Somsak: Could rejoin Pheu Thai
All three are key members of the Sam Mitr (Three Allies) faction that drew public attention in June 2018 following a meeting between Mr Somsak, Mr Suriya and a former Pheu Thai MP for Loei, Preecha Rengsomboonsuk in the northeastern province.
The group later announced it would support Gen Prayut Chan-o-cha becoming prime minister ahead of the 2019 general election and was viewed as the regime’s recruiting arm.
In November 2018, Mr Somsak and Mr Suriya led the grouping of more than 60 politicians from various parties to apply for PPRP membership, with many being former Pheu Thai MPs from the Northeast, considered Pheu Thai’s main stronghold.
Fast forward to this year, the PPRP under the leadership of Deputy Prime Minister Gen Prawit Wongsuwon has been rocked by high-profile defections. However, the Sam Mitr faction managed to keep observers guessing until news about Mr Anucha’s migration to the UTN leaked out.
Some analysts believe that the pledge of others to stay with the PPRP is not a done deal, and as long as a House dissolution is not called, its core members still have time to ponder their future and get the best political deal for their group.
According to some analysts, it is likely that Mr Somsak, who is the justice minister, may eventually rejoin Pheu Thai.
A highly placed source in Pheu Thai told the Bangkok Post that Mr Somsak has already talked with “the man in Dubai” — a reference to ousted prime minister Thaksin Shinawatra — and party secretary-general Prasert Chantararuanthong about his possible return.
“It is believed they haven’t reached a deal yet. The prime minister is expected to dissolve the House rather than let it run its course, so the 90-day membership rule won’t be a problem. There’s still time to think,” said the source.
While observers are split over the closeness of the bond between Gen Prayut and Gen Prawit following Gen Prayut’s departure from the PPRP, with some seeing it as a sign of a deepening rift, they seem to be on the same page when it comes to Mr Anucha’s exit.
According to analysts, the group has already worked out its steps, and Mr Anucha’s departure from the PPRP is part of a group strategy and its policy of “joining the winning side”. Members are ready to pull out of the group and switch to any party that stands a better chance of winning in the next polls, only to reunite if and when the parties come to power.
“The group doesn’t fall apart or break up. Their political separation isn’t natural. They are separated not because they’re done with each other. They split today only to regroup later. They have done the maths, and this is the best chance of securing a cabinet seat quota in the future,” said one observer.
However, the Pheu Thai source said party members do not know whether Mr Somsak will defect to the party but noted that Pheu Thai is going from strength to strength.
“He [Mr Somsak] is an election strategist, so he’ll choose what is best for him,” said the source.

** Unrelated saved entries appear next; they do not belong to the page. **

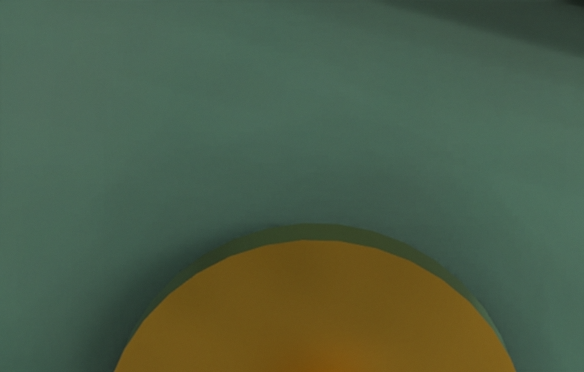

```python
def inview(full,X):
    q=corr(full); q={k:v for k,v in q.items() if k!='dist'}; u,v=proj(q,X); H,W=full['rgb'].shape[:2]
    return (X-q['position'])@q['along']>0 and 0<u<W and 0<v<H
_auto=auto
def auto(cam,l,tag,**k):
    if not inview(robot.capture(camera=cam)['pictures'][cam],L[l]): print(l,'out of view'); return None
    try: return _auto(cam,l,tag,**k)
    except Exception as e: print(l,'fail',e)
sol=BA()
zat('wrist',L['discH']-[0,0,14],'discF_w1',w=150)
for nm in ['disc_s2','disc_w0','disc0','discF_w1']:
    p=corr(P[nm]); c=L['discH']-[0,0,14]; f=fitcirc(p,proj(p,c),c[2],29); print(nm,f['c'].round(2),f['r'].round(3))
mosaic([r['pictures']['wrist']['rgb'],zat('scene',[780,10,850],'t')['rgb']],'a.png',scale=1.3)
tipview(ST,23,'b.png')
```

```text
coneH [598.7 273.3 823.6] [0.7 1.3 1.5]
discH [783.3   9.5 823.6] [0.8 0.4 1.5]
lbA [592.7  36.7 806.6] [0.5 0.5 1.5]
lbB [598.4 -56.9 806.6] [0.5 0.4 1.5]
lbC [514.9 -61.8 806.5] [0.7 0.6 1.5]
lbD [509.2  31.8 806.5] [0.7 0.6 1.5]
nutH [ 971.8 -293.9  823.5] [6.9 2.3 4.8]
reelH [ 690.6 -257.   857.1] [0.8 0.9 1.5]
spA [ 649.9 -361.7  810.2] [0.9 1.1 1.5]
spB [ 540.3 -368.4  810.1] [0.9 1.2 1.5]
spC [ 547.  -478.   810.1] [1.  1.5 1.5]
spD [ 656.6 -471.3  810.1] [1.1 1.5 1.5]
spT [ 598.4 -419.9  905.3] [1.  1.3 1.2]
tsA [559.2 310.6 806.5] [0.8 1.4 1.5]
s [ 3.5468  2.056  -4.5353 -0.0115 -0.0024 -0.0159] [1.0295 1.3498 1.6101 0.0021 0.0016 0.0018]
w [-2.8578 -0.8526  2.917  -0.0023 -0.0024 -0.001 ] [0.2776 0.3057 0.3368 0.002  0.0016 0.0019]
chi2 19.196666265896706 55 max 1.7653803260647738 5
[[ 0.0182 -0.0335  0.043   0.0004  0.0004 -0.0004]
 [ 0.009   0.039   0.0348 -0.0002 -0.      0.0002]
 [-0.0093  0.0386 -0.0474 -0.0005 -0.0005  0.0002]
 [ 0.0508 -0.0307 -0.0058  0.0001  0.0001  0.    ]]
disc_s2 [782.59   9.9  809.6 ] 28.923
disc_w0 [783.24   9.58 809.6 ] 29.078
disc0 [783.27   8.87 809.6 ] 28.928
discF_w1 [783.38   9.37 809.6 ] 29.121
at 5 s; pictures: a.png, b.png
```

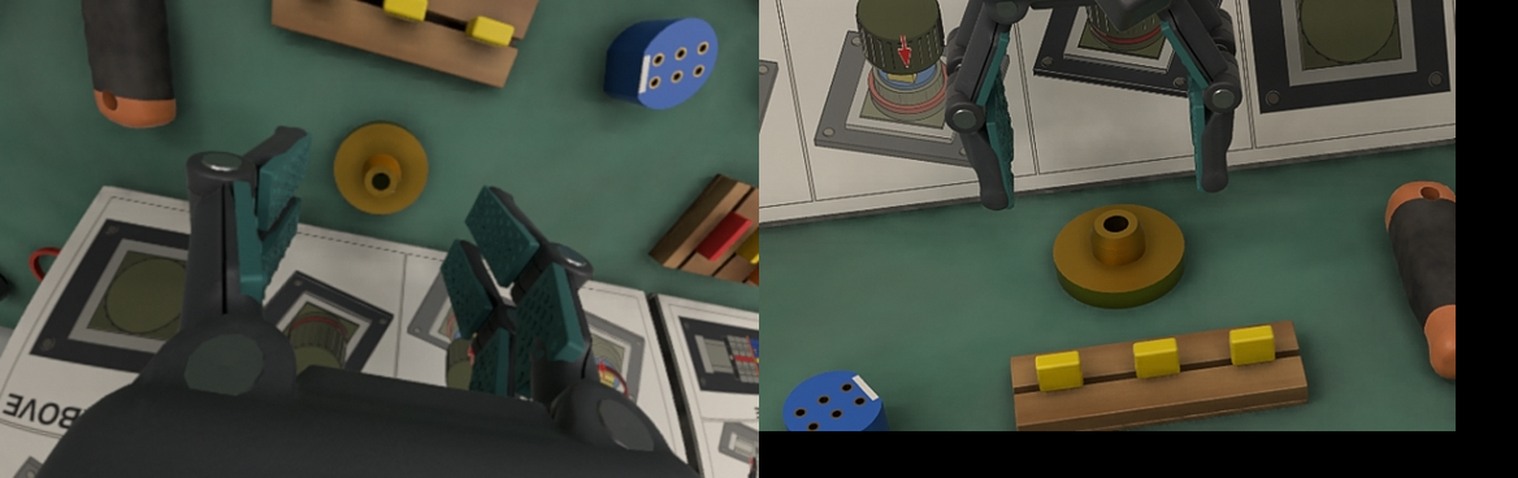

A seasoned politician, Mr Somsak first entered politics by becoming an MP for Sukhothai at the age of 28 in 1983.
In 1990, he became public health minister in Gen Suchinda Kraprayoon’s administration, which resulted from a coup. He later served as a deputy transport minister during the Chuan Leekpai government and returned as public health minister in Chavalit Yongchaiyudh’s cabinet. He joined Thai Rak Thai in 2001 and became a party-list MP. He held several ministerial portfolios under Thaksin, including industry, agriculture, tourism and sports, and labour.
When Thai Rak Thai was dissolved over electoral fraud in 2007, Mr Somsak was among 111 party executives banned from politics for five years. After the ban was lifted in 2012, Mr Somsak returned to Pheu Thai and served as an adviser to the now-fugitive former prime minister — Yingluck Shinawatra.
So, one could say there’s no love lost between Mr Somsak and Pheu Thai, according to the source.